This morning, I wrote in my handwritten journal for the first time since early February. After putting together a rudimentary system for digitizing and archiving my pen & paper entries in synch with my digital DayOne entries, I told myself that I’d start to physically write more to improve my penmanship and to train my writing focus – you can’t tab out to a web browser and get lost when the only thing in front of you are analog writing tools. For my entry, I opted for my overdue personal “snapshot” that I try to write for myself every month.
As I identified the things I’ve been struggling with and committed them to the page, the narrative started to feel very familiar: something(s) happened in my personal life that exhausted my mental stamina and sent me running with open arms into old habits that set me back and cost me the progress I’ve made with my physical training. Circumstantial loops triggering behavioral loops in that leave me wavering in a static weight & fitness range, which gets harder and harder to maintain as the undeniable affects of aging start to take their toll (lately, I’ve had persisting sensitivity in my joints).

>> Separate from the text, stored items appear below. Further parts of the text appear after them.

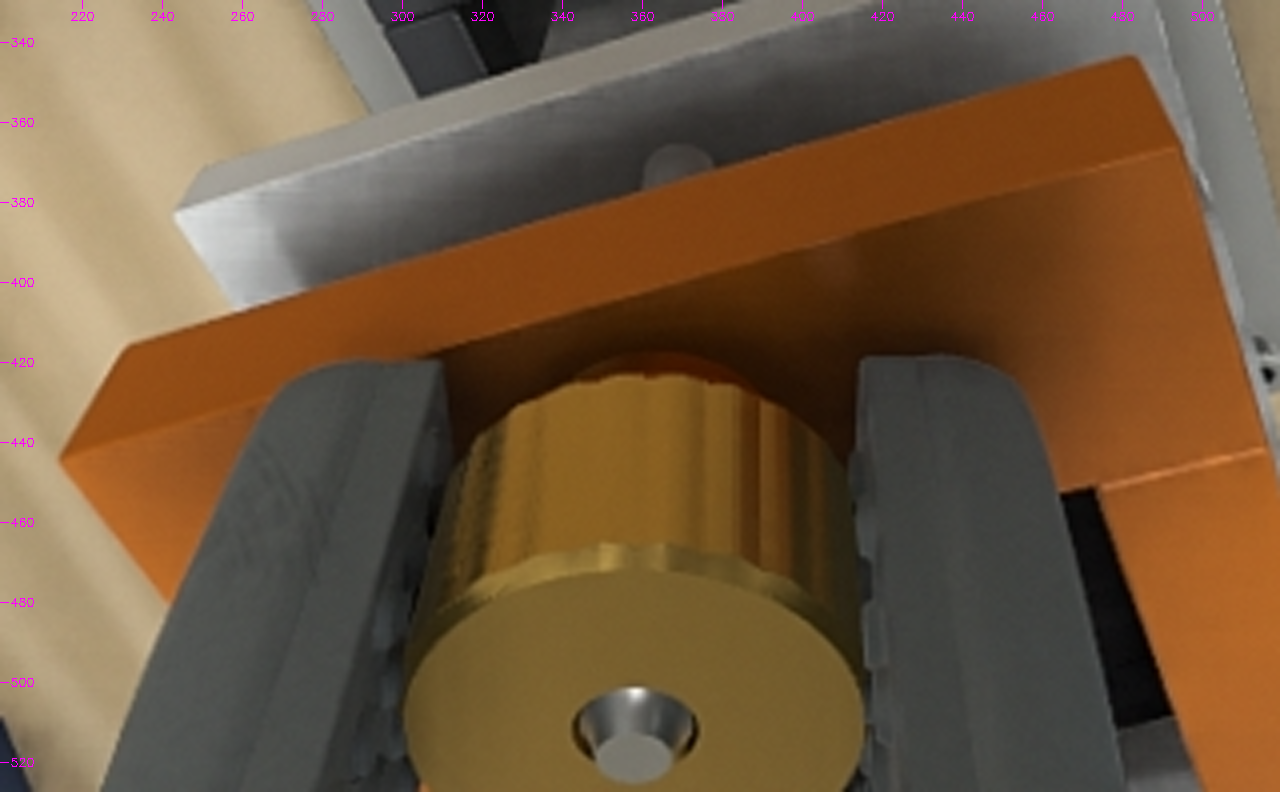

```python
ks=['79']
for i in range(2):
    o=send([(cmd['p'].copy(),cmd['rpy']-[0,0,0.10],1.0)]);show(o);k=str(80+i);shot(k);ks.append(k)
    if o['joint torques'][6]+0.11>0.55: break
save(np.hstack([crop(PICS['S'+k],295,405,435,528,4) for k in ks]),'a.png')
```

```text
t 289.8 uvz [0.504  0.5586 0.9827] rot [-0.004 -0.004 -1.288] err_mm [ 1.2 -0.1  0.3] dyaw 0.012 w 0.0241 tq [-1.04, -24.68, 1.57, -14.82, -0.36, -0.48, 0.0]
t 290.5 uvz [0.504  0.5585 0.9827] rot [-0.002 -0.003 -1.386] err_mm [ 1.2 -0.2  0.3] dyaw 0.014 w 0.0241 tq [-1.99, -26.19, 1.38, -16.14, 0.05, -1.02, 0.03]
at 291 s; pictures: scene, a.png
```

In addition to those behavior loops, I also have old thought loops that I have to actively stave off. Despite all the running I do, the other choices and efforts I make are not resulting in progress that would give me something I feel worth taking the time to write about. The resulting frustration from that trapped static feeling threatens to crack open the door and let in all those old unhelpful perceptions: a mental space of helpless nihilistic futility and general disinterest in life.
California is drying out. The planet is overheating and growing overpopulated. Pollution runs rampant. Nations are actively at war, international tensions high, terrorism still a highly active threat. The economy continues to struggle. In spite of all the great things modern technology has to offer us, the world just seems to be swan diving to hell. What’s the point in holding onto any of the dreams and goals I’ve ever had for myself?
Much as I’ve put wrestled with those issues for the past three years and put them and the flawed mindset that resulted behind me, being such an expansive part of my recent personal history they still follow in my shadow, detracting my focus and tempting me to walk along that path once more.
As I’ve done time and time before in pulling myself out of this rut, I steel my resolve by reaffirming my commitment to the pursuit of self-actualization. It is okay to harbor those thoughts and that weakness, so long as I don’t let it stop me. Things may seem to only be getting harder and still drifting away and out of reach, but that only leaves me with the option of pushing harder and faster.